La petrolera Repsol enfrenta denuncias desde múltiples frentes por prácticas de greenwashing o publicidad engañosa.
Este tipo de estrategia consiste en presentar productos o servicios como sostenibles o ecológicos, cuando en realidad la información es parcial, sesgada o directamente falsa.
El objetivo: inducir a los consumidores a adquirir productos que, con información completa, probablemente rechazarían.
Iberdrola ya presentó una demanda contra Repsol por competencia desleal y publicidad engañosa.
Denuncian destrucción de manglares en Sinaloa para proyecto turístico ilegal
Repsol, en la mira por “greenwashing”.
Ahora, la Federación de Consumidores y Usuarios CECU, junto a Ecologistas en Acción y Greenpeace, han sumado nuevas denuncias ante la Dirección General de Consumo y la Comisión Nacional de los Mercados y la Competencia (CNMC).
Según estas organizaciones, la comunicación de Repsol sobre sus biocombustibles está plagada de información engañosa y carece de transparencia.

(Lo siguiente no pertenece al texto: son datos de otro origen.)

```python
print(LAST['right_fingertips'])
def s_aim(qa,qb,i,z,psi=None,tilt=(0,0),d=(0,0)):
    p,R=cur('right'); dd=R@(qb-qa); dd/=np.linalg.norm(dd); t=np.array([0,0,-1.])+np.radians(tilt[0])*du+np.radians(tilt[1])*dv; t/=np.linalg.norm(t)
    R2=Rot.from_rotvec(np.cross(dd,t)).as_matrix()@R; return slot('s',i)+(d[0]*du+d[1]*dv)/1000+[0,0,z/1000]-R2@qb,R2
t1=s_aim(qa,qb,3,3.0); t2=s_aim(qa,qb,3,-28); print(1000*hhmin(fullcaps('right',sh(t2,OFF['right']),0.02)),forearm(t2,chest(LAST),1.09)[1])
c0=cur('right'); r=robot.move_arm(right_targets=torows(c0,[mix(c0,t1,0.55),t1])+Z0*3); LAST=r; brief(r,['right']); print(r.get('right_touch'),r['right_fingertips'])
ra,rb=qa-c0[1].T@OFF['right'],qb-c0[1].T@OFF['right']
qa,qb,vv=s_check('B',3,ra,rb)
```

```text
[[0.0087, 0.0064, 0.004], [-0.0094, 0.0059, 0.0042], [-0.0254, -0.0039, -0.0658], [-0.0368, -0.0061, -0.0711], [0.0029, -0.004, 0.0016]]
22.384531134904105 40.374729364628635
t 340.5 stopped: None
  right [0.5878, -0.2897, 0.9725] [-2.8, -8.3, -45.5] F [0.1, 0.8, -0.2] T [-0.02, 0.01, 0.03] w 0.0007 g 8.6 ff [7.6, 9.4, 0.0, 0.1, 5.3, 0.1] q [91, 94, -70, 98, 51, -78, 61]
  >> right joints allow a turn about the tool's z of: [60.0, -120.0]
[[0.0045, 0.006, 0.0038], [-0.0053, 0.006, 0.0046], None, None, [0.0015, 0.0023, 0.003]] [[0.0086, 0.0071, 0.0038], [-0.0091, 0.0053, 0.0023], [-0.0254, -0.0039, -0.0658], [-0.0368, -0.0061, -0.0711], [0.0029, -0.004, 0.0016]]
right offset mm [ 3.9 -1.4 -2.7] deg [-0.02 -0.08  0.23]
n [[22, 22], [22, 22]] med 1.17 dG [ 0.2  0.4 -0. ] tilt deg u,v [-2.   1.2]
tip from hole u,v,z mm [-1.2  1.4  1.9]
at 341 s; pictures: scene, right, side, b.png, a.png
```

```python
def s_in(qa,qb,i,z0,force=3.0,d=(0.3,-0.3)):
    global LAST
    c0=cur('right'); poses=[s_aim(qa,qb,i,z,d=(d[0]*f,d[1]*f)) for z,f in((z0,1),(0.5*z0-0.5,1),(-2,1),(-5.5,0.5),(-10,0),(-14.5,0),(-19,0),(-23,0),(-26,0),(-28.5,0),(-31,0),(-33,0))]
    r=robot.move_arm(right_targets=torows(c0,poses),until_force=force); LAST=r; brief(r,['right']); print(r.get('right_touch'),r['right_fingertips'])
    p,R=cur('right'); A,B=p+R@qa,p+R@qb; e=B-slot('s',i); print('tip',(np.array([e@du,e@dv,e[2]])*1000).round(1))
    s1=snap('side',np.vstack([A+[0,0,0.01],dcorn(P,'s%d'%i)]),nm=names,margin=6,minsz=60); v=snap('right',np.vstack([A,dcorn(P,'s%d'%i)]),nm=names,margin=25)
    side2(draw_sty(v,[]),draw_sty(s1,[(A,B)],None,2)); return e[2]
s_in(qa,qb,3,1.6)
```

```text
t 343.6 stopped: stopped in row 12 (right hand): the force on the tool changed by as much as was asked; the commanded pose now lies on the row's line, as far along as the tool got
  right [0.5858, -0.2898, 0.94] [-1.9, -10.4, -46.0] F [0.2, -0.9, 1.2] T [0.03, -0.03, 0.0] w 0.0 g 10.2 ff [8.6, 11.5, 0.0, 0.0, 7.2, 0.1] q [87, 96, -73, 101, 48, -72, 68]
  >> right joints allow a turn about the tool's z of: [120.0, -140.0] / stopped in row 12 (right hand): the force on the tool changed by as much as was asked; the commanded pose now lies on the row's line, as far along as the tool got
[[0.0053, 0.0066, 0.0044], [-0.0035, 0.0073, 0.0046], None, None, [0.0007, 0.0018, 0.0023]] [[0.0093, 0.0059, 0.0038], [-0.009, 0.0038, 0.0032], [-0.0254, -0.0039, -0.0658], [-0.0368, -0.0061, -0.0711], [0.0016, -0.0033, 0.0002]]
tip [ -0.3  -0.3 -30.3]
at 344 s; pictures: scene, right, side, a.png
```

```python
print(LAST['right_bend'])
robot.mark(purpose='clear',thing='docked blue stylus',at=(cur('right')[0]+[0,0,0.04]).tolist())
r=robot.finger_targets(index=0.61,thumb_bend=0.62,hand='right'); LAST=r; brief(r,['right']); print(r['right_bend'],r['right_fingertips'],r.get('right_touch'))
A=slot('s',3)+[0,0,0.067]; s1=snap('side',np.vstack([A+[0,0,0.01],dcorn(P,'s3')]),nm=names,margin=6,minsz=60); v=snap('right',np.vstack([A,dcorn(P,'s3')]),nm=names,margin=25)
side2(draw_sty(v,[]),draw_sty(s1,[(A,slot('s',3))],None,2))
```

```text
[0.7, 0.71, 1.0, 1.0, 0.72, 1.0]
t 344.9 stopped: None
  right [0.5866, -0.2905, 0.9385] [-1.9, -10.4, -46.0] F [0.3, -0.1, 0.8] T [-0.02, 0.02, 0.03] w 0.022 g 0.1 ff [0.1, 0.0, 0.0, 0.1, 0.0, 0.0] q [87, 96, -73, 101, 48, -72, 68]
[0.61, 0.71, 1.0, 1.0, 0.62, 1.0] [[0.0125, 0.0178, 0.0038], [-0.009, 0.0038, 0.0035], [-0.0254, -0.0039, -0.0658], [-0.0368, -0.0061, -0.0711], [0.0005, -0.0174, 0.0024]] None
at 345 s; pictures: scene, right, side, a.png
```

Durante 2022 y 2023, las organizaciones denunciantes investigaron el impacto ambiental de Repsol, centrándose en la deforestación en Indonesia y la contribución de la empresa al cambio climático.
España es el mayor importador europeo de aceite de palma y Repsol, uno de los principales productores de biodiésel con este aceite.
Los informes periciales revelan que Repsol oculta en su publicidad los daños ambientales y sociales que provoca la producción de aceite de palma, cuya utilización no reduce las emisiones de gases de efecto invernadero frente a los combustibles fósiles.
La denuncia pone el foco en las afirmaciones de Repsol sobre sus “biocombustibles”, presentados como “sostenibles”, “neutros en carbono” o “renovables”.

Según Ecologistas en Acción, estas declaraciones inducen a la ciudadanía a confusión, al ser vagas y generalistas, sin diferenciar los impactos reales de cada producto.
Josep Hurtado, portavoz de Ecologistas en Acción, afirma que el biodiésel a base de aceite de palma emite tres veces más gases contaminantes que los combustibles fósiles, debido a la deforestación vinculada a su producción.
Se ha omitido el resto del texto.